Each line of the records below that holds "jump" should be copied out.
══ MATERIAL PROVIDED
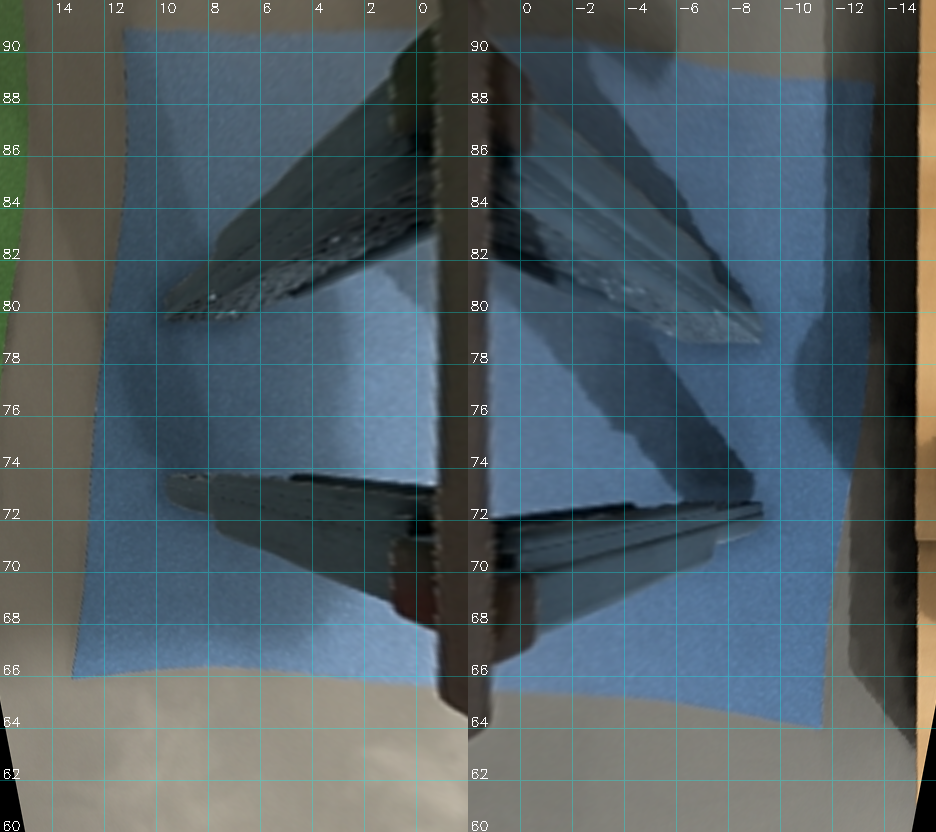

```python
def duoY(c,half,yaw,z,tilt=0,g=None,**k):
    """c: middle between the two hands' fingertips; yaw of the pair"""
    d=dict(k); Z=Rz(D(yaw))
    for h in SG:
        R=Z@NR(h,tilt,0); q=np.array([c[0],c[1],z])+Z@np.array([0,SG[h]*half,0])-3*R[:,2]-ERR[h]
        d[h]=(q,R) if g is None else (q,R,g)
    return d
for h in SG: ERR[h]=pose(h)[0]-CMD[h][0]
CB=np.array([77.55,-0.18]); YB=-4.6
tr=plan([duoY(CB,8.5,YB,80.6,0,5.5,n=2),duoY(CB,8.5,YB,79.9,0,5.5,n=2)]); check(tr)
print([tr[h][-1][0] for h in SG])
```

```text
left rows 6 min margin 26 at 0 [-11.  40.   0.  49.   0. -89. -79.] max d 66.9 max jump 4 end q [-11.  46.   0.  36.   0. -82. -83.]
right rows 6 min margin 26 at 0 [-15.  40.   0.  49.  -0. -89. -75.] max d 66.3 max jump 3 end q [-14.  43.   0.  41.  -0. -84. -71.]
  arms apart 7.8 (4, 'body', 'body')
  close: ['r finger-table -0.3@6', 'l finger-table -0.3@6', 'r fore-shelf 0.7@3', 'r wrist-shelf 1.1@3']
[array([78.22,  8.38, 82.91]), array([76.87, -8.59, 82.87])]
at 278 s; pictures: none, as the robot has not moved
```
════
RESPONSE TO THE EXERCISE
left rows 6 min margin 26 at 0 [-11.  40.   0.  49.   0. -89. -79.] max d 66.9 max jump 4 end q [-11.  46.   0.  36.   0. -82. -83.]
right rows 6 min margin 26 at 0 [-15.  40.   0.  49.  -0. -89. -75.] max d 66.3 max jump 3 end q [-14.  43.   0.  41.  -0. -84. -71.]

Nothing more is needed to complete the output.